In HICs, B-cell lymphomas can be cured in 90% of children but therapy is very myelosuppressive and requires a prolonged hospital stay and availability of a broad range of antimicrobial agents. Historically, oral cytoxan (cyclophosphamide) alone has been reported to cure a small number of cases of BL and low-dose combination chemotherapy regimens up to one-third of children. Currently in LMICs, risk stratification has improved survival to greater than 50%. The least intense approach for those with low risk disease, as assessed by stage and clinical response to initial therapy, consists only of cytoxan and intrathecal (IT) therapy. Intravenous methotrexate is added for higher risk patients and total duration of therapy is less than 3 months for all groups. Unfortunately, the time to diagnosis is often delayed in resource-poor settings, particularly when children present with findings such as cervical adenopathy, which usually reflects a benign self-limited process. Thus, the vast majority present with nonlocalized disease and require the more aggressive regimen. A consortium of 8 African countries have adopted modified protocols used in HIC by lowering the dosages of drugs most associated with profound myelosuppression. This resulted in an overall survival of 84%, including a 76% overall survival for stage II patients. Of import, treatment-related mortality decreased by 50% (from 26% to 12%) over the 3-year study period, likely related to quality improvement initiatives including regular meetings and review of adverse events. Relapsed/resistant disease remains problematic, although in a small series of patients, retreatment with cytoxan and IT therapy and the addition of vincristine provided disease control in more than one-third of those treated. Patients whose relapse occurred after more than 6 months off therapy and who presented with limited disease were most likely to respond.

Core resources required to treat B-cell lymphoma in low- and middle income countries

Management of tumor lysis syndrome: Tumor lysis syndrome is a frequent problem in patients with advanced stage BL and can lead to severe electrolyte abnormalities, renal failure, and death. Frequent clinical and laboratory monitoring is essential but difficult to ensure in the setting of limited staffing. The use of allopurinol, intravenous hydration, and involvement of caretakers in monitoring urine output has been suggested as a feasible approach to the management of this complication.

Future directions

Improvements in supportive care are key to better survival. Currently almost one-third of those on protocols of moderate intensity succumb to treatment related complications. As in AML, broad spectrum antibiotics and antifungal drugs must be available in addition to growth factor support.

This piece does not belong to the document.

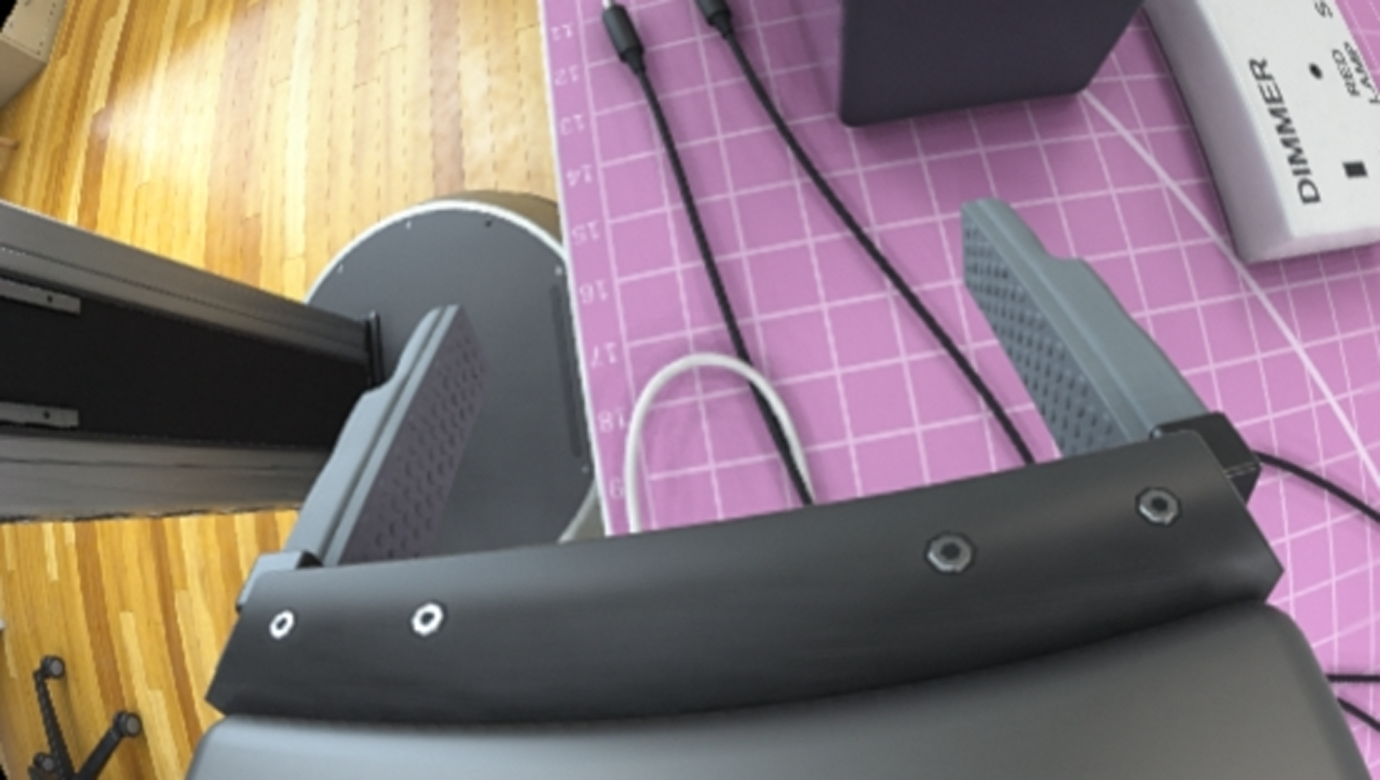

Rituximab, a monoclonal antibody directed against the CD20 antigen found on mature B cells, has been incorporated into many B-cell lymphoma regimens in HICs. It has been shown repeatedly to improve survival in adults but definitive evidence assessing its role in pediatric B-cell lymphomas is lacking. It is expensive and requires close monitoring during administration but may allow for incremental improvement in DFS when combined with the less intense regimens often used in LMICs for these diseases.